Today’s lesson from the Big Tree walk is a simple one. Spruce and hemlock self-prune. It occurred to me as Cedar and I hit trail (with some lovely fresh snow) this morning, that these old boys and girls are adept at whatever the opposite of nostalgia is. They don’t cling needlessly to their past; they launch for their future, dropping their lower branches as they go. 

I was reading this morning that there’s a sort of cost-benefit analysis going on here. While curiosity might pay to the raven, sentimentality pays no dividends for our local spruce and hemlock. Don’t pull your weight? We’ll just cut you off from nutrients and engage “cellular senescence.” In addition to being a much prettier sounding word than “cladoptosis,” senescence allows some juicy anthropomorphism. Maybe we can age with such sibilant grace, leaving behind things that no longer serve us and growing, still, with full-on optimism for the future. 
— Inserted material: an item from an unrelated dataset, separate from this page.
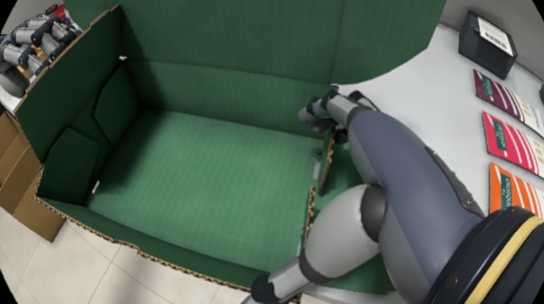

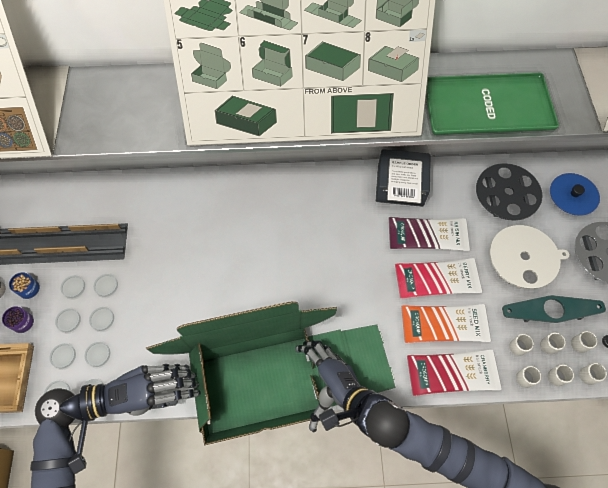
But even when the tree cuts off the goodies from its lower branches, it has no way to clean house. Like the rest of us, it awaits the days or the years’ surprises, all the forces of the forest itself—rain, snow, insects, fungi, to… as President Biden implored us last week, “finish the job.” 

Cedar, by the way, has finished the job of being full grown. She’s eighteen months, with no senescence in sight—only sighs that the walk is done.